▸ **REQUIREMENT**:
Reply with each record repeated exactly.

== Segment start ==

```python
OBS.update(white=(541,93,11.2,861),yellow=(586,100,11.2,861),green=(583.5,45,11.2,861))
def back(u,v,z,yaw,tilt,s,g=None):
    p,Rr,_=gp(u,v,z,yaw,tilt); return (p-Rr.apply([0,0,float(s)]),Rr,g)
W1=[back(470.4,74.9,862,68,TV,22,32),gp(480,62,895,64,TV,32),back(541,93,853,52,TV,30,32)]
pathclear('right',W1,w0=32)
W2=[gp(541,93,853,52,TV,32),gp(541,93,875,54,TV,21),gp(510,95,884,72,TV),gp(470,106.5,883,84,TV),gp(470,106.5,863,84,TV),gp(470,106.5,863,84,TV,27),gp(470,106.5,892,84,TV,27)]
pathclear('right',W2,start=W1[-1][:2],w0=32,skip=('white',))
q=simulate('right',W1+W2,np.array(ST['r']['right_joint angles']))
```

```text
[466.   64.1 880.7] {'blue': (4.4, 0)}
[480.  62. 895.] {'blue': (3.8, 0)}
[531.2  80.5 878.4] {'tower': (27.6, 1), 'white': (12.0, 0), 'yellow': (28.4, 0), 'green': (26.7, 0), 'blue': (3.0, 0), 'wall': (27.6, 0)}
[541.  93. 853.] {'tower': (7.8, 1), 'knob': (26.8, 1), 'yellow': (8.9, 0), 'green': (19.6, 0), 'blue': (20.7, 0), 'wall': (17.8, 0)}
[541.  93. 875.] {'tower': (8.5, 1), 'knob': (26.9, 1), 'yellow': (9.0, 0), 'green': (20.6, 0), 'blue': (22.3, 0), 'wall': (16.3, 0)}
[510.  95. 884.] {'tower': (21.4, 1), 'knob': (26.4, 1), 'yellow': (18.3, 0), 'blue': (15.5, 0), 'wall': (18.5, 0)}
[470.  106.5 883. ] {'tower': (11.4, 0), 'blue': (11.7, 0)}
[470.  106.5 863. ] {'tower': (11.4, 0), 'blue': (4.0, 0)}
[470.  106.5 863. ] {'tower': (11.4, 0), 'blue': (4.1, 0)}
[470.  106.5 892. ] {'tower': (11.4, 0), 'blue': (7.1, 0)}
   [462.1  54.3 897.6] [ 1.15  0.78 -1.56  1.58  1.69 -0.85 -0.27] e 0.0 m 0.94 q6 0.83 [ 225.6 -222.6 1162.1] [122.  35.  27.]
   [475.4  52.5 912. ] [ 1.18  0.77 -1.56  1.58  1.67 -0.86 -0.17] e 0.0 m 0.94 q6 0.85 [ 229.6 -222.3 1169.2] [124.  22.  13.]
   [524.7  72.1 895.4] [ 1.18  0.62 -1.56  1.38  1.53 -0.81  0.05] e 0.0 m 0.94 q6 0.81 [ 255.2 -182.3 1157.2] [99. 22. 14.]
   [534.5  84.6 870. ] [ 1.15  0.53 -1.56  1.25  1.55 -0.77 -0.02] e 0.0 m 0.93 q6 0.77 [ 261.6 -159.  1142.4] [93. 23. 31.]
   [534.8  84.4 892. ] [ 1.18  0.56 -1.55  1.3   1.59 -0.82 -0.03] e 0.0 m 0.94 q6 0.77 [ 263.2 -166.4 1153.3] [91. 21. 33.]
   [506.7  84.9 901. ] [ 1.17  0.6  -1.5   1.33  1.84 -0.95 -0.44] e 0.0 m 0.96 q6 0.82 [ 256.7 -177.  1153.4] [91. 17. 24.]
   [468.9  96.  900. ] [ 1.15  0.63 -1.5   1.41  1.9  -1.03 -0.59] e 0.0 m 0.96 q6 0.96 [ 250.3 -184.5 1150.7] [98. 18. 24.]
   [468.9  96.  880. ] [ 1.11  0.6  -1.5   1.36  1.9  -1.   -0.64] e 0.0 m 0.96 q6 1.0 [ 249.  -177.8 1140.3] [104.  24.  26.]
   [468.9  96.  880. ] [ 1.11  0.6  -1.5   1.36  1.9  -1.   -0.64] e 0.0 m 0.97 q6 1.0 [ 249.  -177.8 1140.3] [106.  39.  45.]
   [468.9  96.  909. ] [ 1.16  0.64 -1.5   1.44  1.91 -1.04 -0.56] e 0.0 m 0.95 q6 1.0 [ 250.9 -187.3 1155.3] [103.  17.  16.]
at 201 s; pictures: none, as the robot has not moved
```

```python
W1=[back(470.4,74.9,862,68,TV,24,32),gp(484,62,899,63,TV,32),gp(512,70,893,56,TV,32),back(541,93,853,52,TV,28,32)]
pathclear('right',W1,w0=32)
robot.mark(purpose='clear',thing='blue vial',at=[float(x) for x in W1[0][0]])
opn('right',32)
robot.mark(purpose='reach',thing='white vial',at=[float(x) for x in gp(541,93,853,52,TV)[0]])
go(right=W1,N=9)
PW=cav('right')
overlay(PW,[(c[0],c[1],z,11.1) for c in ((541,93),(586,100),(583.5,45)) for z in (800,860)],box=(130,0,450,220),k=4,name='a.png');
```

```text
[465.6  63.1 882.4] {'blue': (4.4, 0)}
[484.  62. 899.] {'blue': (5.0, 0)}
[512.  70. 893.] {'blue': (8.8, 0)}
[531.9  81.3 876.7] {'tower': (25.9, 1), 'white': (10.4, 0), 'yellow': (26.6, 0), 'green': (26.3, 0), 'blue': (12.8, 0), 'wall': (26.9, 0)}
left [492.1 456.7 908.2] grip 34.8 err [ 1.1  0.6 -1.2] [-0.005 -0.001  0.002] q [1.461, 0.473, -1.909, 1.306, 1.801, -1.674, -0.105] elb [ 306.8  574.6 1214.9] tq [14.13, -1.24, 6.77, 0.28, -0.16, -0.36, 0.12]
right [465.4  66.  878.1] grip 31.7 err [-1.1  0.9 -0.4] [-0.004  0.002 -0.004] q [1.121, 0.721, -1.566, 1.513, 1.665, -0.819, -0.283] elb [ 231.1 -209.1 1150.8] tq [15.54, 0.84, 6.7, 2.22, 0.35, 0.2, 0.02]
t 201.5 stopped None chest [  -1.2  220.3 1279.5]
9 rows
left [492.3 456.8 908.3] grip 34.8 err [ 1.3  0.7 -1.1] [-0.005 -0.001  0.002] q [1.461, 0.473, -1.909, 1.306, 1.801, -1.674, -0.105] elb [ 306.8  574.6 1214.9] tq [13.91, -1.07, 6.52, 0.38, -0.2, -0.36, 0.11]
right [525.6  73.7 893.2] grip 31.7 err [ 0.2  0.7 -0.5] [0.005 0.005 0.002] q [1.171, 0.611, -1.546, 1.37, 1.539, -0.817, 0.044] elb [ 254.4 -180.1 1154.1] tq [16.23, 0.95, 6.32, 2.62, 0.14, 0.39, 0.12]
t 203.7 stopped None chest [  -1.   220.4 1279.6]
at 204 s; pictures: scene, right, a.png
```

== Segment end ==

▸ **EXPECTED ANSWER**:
```python
OBS.update(white=(541,93,11.2,861),yellow=(586,100,11.2,861),green=(583.5,45,11.2,861))
def back(u,v,z,yaw,tilt,s,g=None):
    p,Rr,_=gp(u,v,z,yaw,tilt); return (p-Rr.apply([0,0,float(s)]),Rr,g)
W1=[back(470.4,74.9,862,68,TV,22,32),gp(480,62,895,64,TV,32),back(541,93,853,52,TV,30,32)]
pathclear('right',W1,w0=32)
W2=[gp(541,93,853,52,TV,32),gp(541,93,875,54,TV,21),gp(510,95,884,72,TV),gp(470,106.5,883,84,TV),gp(470,106.5,863,84,TV),gp(470,106.5,863,84,TV,27),gp(470,106.5,892,84,TV,27)]
pathclear('right',W2,start=W1[-1][:2],w0=32,skip=('white',))
q=simulate('right',W1+W2,np.array(ST['r']['right_joint angles']))
```

```text
[466.   64.1 880.7] {'blue': (4.4, 0)}
[480.  62. 895.] {'blue': (3.8, 0)}
[531.2  80.5 878.4] {'tower': (27.6, 1), 'white': (12.0, 0), 'yellow': (28.4, 0), 'green': (26.7, 0), 'blue': (3.0, 0), 'wall': (27.6, 0)}
[541.  93. 853.] {'tower': (7.8, 1), 'knob': (26.8, 1), 'yellow': (8.9, 0), 'green': (19.6, 0), 'blue': (20.7, 0), 'wall': (17.8, 0)}
[541.  93. 875.] {'tower': (8.5, 1), 'knob': (26.9, 1), 'yellow': (9.0, 0), 'green': (20.6, 0), 'blue': (22.3, 0), 'wall': (16.3, 0)}
[510.  95. 884.] {'tower': (21.4, 1), 'knob': (26.4, 1), 'yellow': (18.3, 0), 'blue': (15.5, 0), 'wall': (18.5, 0)}
[470.  106.5 883. ] {'tower': (11.4, 0), 'blue': (11.7, 0)}
[470.  106.5 863. ] {'tower': (11.4, 0), 'blue': (4.0, 0)}
[470.  106.5 863. ] {'tower': (11.4, 0), 'blue': (4.1, 0)}
[470.  106.5 892. ] {'tower': (11.4, 0), 'blue': (7.1, 0)}
   [462.1  54.3 897.6] [ 1.15  0.78 -1.56  1.58  1.69 -0.85 -0.27] e 0.0 m 0.94 q6 0.83 [ 225.6 -222.6 1162.1] [122.  35.  27.]
   [475.4  52.5 912. ] [ 1.18  0.77 -1.56  1.58  1.67 -0.86 -0.17] e 0.0 m 0.94 q6 0.85 [ 229.6 -222.3 1169.2] [124.  22.  13.]
   [524.7  72.1 895.4] [ 1.18  0.62 -1.56  1.38  1.53 -0.81  0.05] e 0.0 m 0.94 q6 0.81 [ 255.2 -182.3 1157.2] [99. 22. 14.]
   [534.5  84.6 870. ] [ 1.15  0.53 -1.56  1.25  1.55 -0.77 -0.02] e 0.0 m 0.93 q6 0.77 [ 261.6 -159.  1142.4] [93. 23. 31.]
   [534.8  84.4 892. ] [ 1.18  0.56 -1.55  1.3   1.59 -0.82 -0.03] e 0.0 m 0.94 q6 0.77 [ 263.2 -166.4 1153.3] [91. 21. 33.]
   [506.7  84.9 901. ] [ 1.17  0.6  -1.5   1.33  1.84 -0.95 -0.44] e 0.0 m 0.96 q6 0.82 [ 256.7 -177.  1153.4] [91. 17. 24.]
   [468.9  96.  900. ] [ 1.15  0.63 -1.5   1.41  1.9  -1.03 -0.59] e 0.0 m 0.96 q6 0.96 [ 250.3 -184.5 1150.7] [98. 18. 24.]
   [468.9  96.  880. ] [ 1.11  0.6  -1.5   1.36  1.9  -1.   -0.64] e 0.0 m 0.96 q6 1.0 [ 249.  -177.8 1140.3] [104.  24.  26.]
   [468.9  96.  880. ] [ 1.11  0.6  -1.5   1.36  1.9  -1.   -0.64] e 0.0 m 0.97 q6 1.0 [ 249.  -177.8 1140.3] [106.  39.  45.]
   [468.9  96.  909. ] [ 1.16  0.64 -1.5   1.44  1.91 -1.04 -0.56] e 0.0 m 0.95 q6 1.0 [ 250.9 -187.3 1155.3] [103.  17.  16.]
at 201 s; pictures: none, as the robot has not moved
```

```python
W1=[back(470.4,74.9,862,68,TV,24,32),gp(484,62,899,63,TV,32),gp(512,70,893,56,TV,32),back(541,93,853,52,TV,28,32)]
pathclear('right',W1,w0=32)
robot.mark(purpose='clear',thing='blue vial',at=[float(x) for x in W1[0][0]])
opn('right',32)
robot.mark(purpose='reach',thing='white vial',at=[float(x) for x in gp(541,93,853,52,TV)[0]])
go(right=W1,N=9)
PW=cav('right')
overlay(PW,[(c[0],c[1],z,11.1) for c in ((541,93),(586,100),(583.5,45)) for z in (800,860)],box=(130,0,450,220),k=4,name='a.png');
```

```text
[465.6  63.1 882.4] {'blue': (4.4, 0)}
[484.  62. 899.] {'blue': (5.0, 0)}
[512.  70. 893.] {'blue': (8.8, 0)}
[531.9  81.3 876.7] {'tower': (25.9, 1), 'white': (10.4, 0), 'yellow': (26.6, 0), 'green': (26.3, 0), 'blue': (12.8, 0), 'wall': (26.9, 0)}
left [492.1 456.7 908.2] grip 34.8 err [ 1.1  0.6 -1.2] [-0.005 -0.001  0.002] q [1.461, 0.473, -1.909, 1.306, 1.801, -1.674, -0.105] elb [ 306.8  574.6 1214.9] tq [14.13, -1.24, 6.77, 0.28, -0.16, -0.36, 0.12]
right [465.4  66.  878.1] grip 31.7 err [-1.1  0.9 -0.4] [-0.004  0.002 -0.004] q [1.121, 0.721, -1.566, 1.513, 1.665, -0.819, -0.283] elb [ 231.1 -209.1 1150.8] tq [15.54, 0.84, 6.7, 2.22, 0.35, 0.2, 0.02]
t 201.5 stopped None chest [  -1.2  220.3 1279.5]
9 rows
left [492.3 456.8 908.3] grip 34.8 err [ 1.3  0.7 -1.1] [-0.005 -0.001  0.002] q [1.461, 0.473, -1.909, 1.306, 1.801, -1.674, -0.105] elb [ 306.8  574.6 1214.9] tq [13.91, -1.07, 6.52, 0.38, -0.2, -0.36, 0.11]
right [525.6  73.7 893.2] grip 31.7 err [ 0.2  0.7 -0.5] [0.005 0.005 0.002] q [1.171, 0.611, -1.546, 1.37, 1.539, -0.817, 0.044] elb [ 254.4 -180.1 1154.1] tq [16.23, 0.95, 6.32, 2.62, 0.14, 0.39, 0.12]
t 203.7 stopped None chest [  -1.   220.4 1279.6]
at 204 s; pictures: scene, right, a.png
```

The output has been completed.